Definitions

pavement

pavement

[peyv-muhnt]
pavement, the wearing surface of a road, street, or sidewalk. Parts of Babylon and Troy are believed to have been paved; Roman roads were noted for their durable stone paving. Cobblestones were common from late medieval times into the 19th cent. A pavement known as macadam road, introduced in England in the 19th cent., is still used today; it consists basically of compacted layers of small stones cemented into a hard surface by means of stone dust and water (water-bound macadam). However, the main pavement surfaces in use today are bituminous/asphalt coverings and concrete. Desirable qualities in pavements include durability, smoothness, quietness, ease of cleaning, and a nonslippery surface. The requirements conflict to a degree, so no one material is ideal in all respects. The foundation of a pavement must be crowned, or slightly arched, for rapid shedding of water; it must be strong enough to withstand heavy dynamic loads, but capable of responding to temperature changes. In the bituminous macadam pavement, the foundation is macadam, upon which a bituminous material that penetrates at least 2 in (5 cm) into the foundation is poured, forming an impervious binder. In the bituminous-mixed macadam pavement, a mixture of crushed rock, ground glass and other additives, and bituminous binder is spread over a macadam foundation and rolled into a compact mass. The two other pavement types use a concrete road slab as a foundation. In the sheet asphalt pavement, a binder course and a wearing course are laid over a concrete foundation. The binder course, whose function is to prevent creepage of the upper course, is composed of broken stone and asphalt cement. The wearing surface is a mixture of fine sand, filler, and asphalt. By far the most common type of pavement for heavy use is rigid concrete. The first concrete pavement was laid in Bellefontaine, Ohio, in 1894. A modern highway will have a 6 in (15 cm) base of concrete, on top of which 3 in (7.5 cm) of steel-reinforced concrete will be laid. Pavements that must withstand only pedestrian traffic may use brick or wood-blocks, set in a 1 in. (2.5 cm) bedding of sand, cement mortar, or mastic. For ornamental pavements, see mosaic ; tile.
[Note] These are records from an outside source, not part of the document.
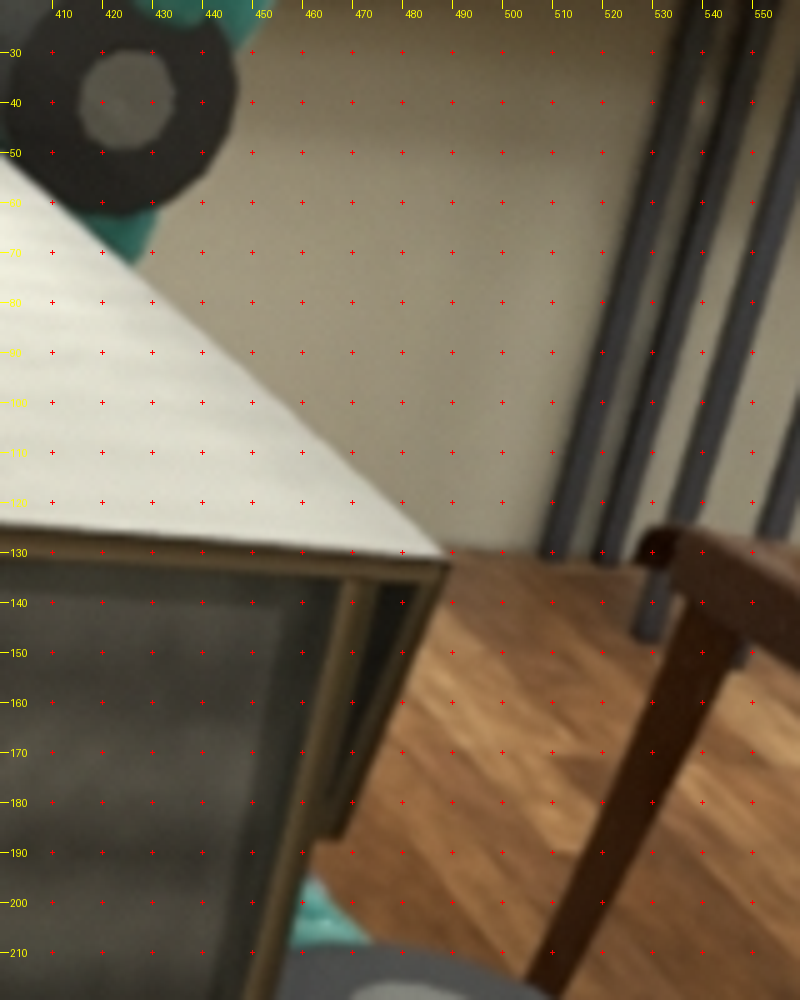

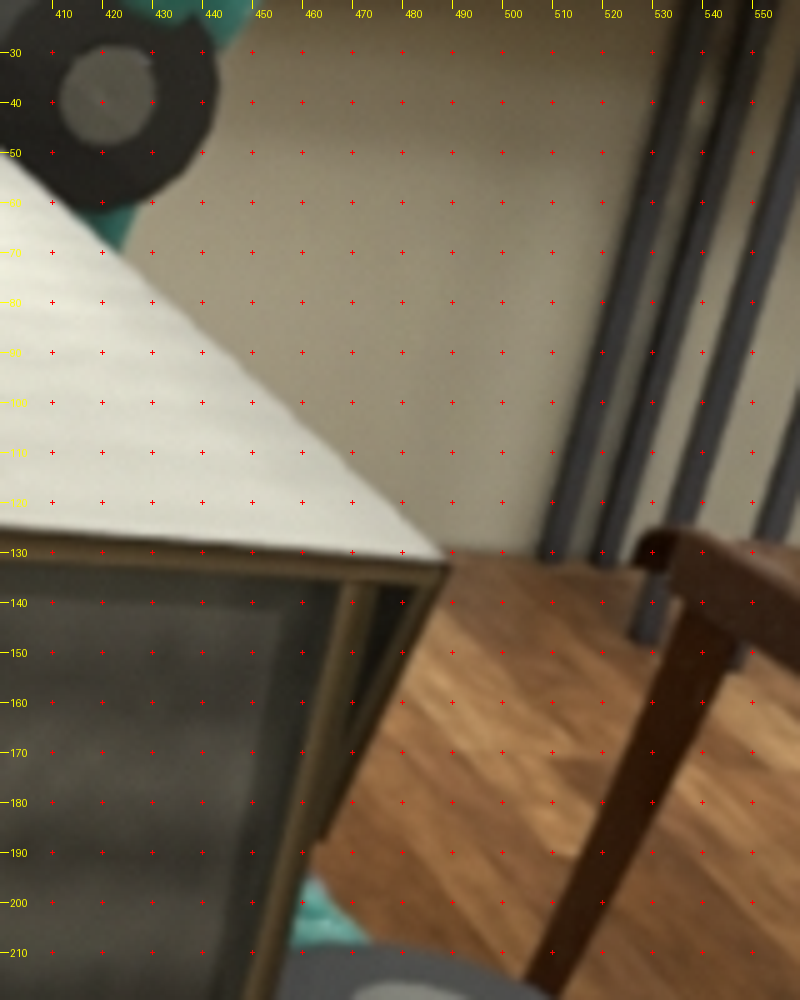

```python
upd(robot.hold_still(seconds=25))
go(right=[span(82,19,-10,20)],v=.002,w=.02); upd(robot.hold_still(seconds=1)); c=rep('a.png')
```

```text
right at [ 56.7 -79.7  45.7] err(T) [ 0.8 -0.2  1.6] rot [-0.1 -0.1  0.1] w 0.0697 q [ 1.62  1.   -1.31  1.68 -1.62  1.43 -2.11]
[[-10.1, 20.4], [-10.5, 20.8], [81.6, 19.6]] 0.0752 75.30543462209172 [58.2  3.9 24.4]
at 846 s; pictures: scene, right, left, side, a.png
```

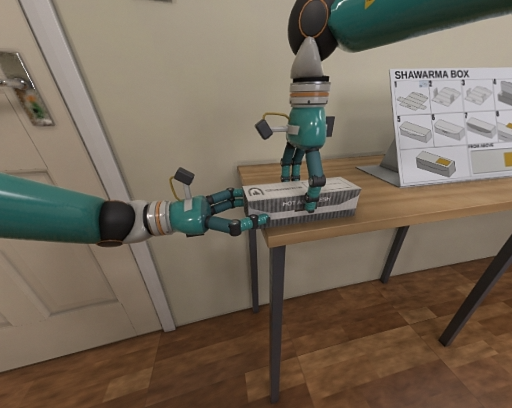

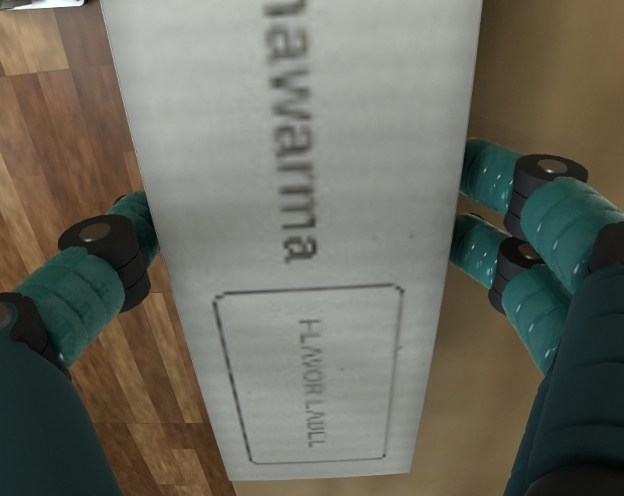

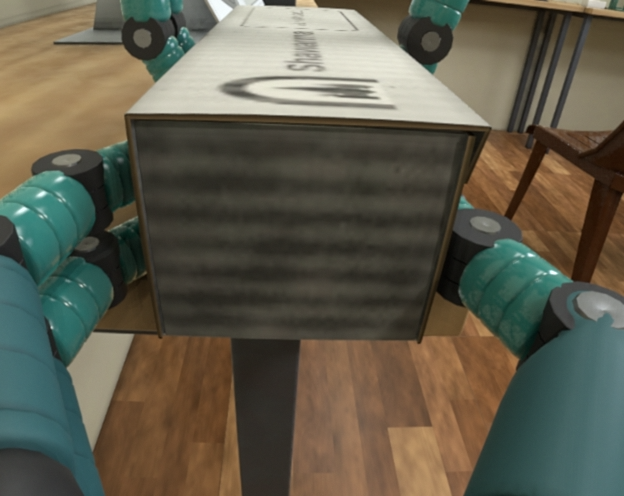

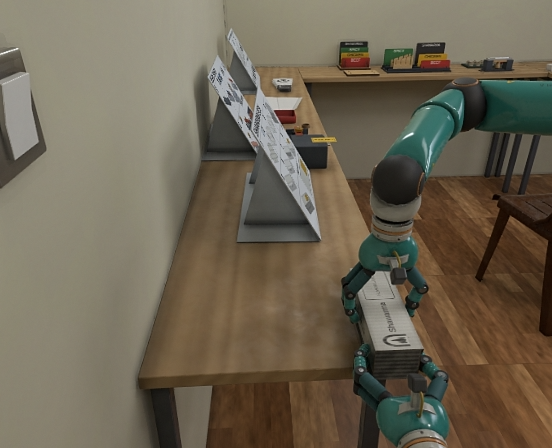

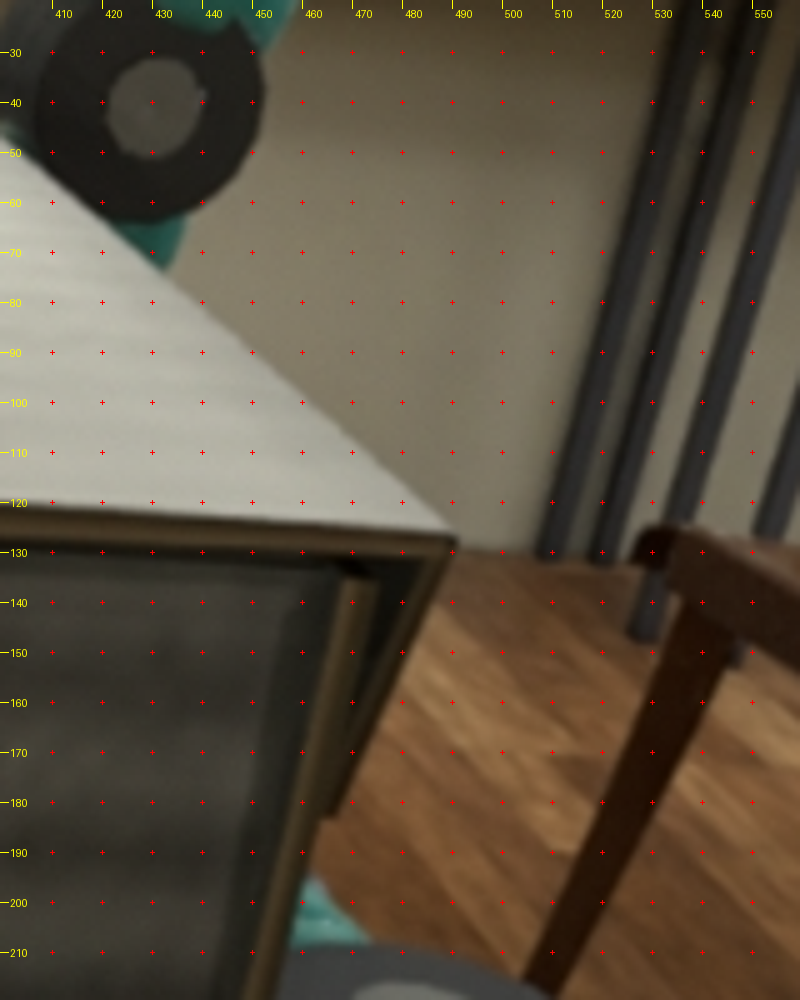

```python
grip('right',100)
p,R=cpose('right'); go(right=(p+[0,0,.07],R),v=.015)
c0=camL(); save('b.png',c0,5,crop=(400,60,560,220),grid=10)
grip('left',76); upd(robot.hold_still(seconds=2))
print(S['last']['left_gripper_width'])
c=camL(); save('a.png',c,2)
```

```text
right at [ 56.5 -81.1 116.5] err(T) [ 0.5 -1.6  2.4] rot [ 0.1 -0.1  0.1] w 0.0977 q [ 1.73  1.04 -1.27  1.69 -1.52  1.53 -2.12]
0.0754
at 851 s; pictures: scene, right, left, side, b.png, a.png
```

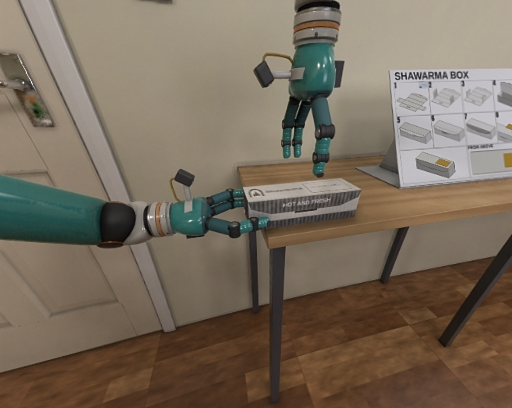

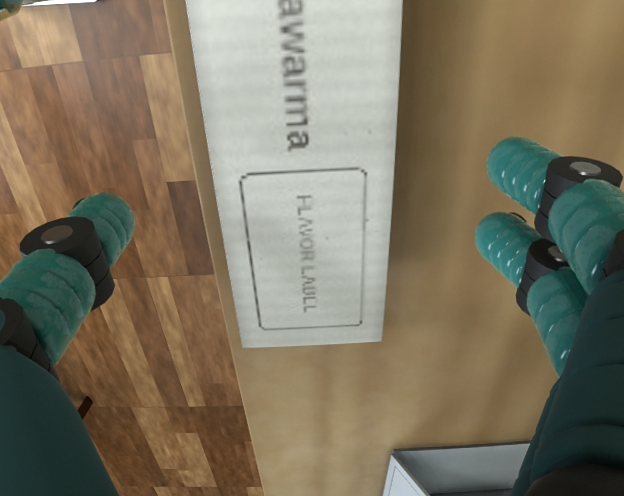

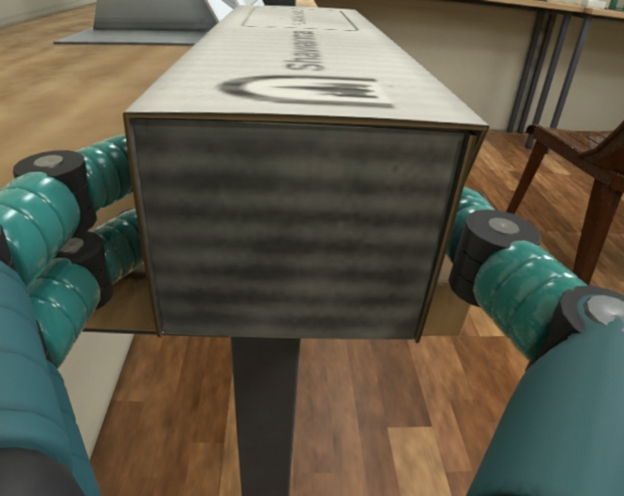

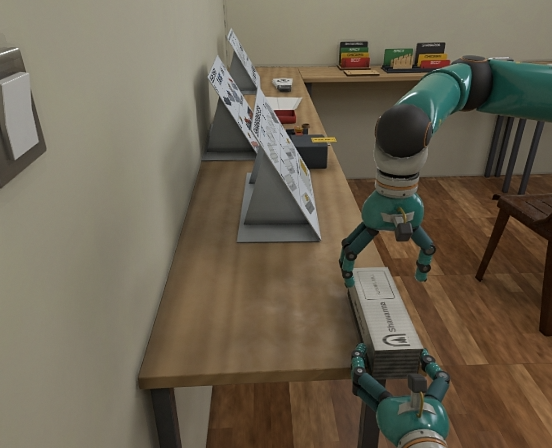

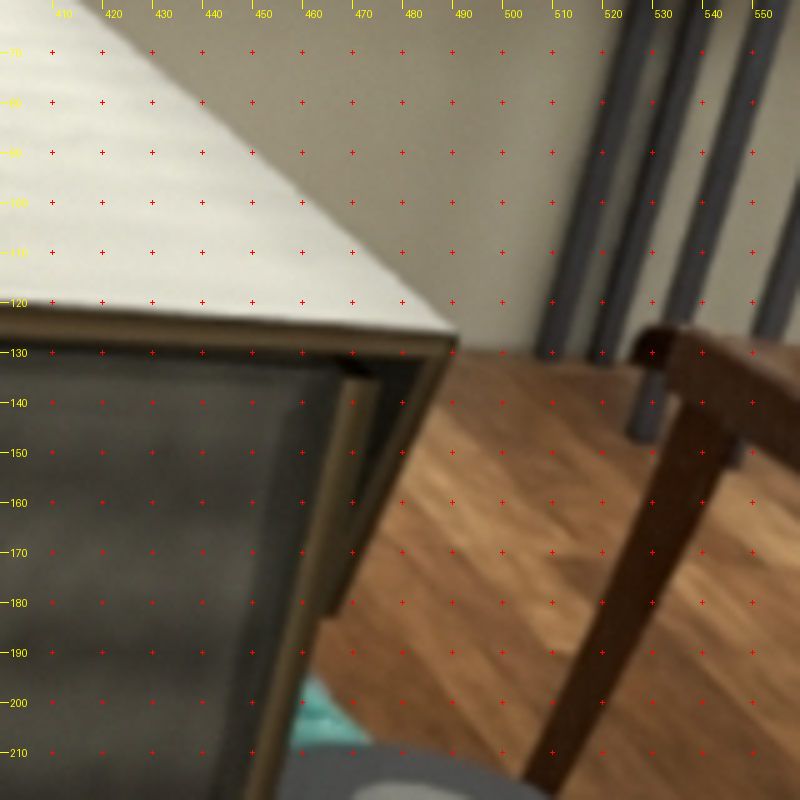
Durable surfacing of a road, path, court, patio, plaza, airstrip, or other such area. The Romans, the greatest road builders of the ancient world, built their roads of stone and concrete. By AD 75 several methods of road construction were known in India, including brick and stone slab pavements, and street paving was common in towns. Smaller cobblestones began to be used for European paving in the late Middle Ages. The 18th–19th century saw the development of pavement systems (e.g., macadam) that used light road surfaces of broken or crushed stone. Modern flexible pavements contain sand and gravel or crushed stone compacted with a bituminous binder (e.g., asphalt or tar); such a pavement has enough plasticity to absorb shock. Rigid pavements are made of concrete, composed of coarse and fine aggregate and portland cement, and usually reinforced with steel rod or mesh.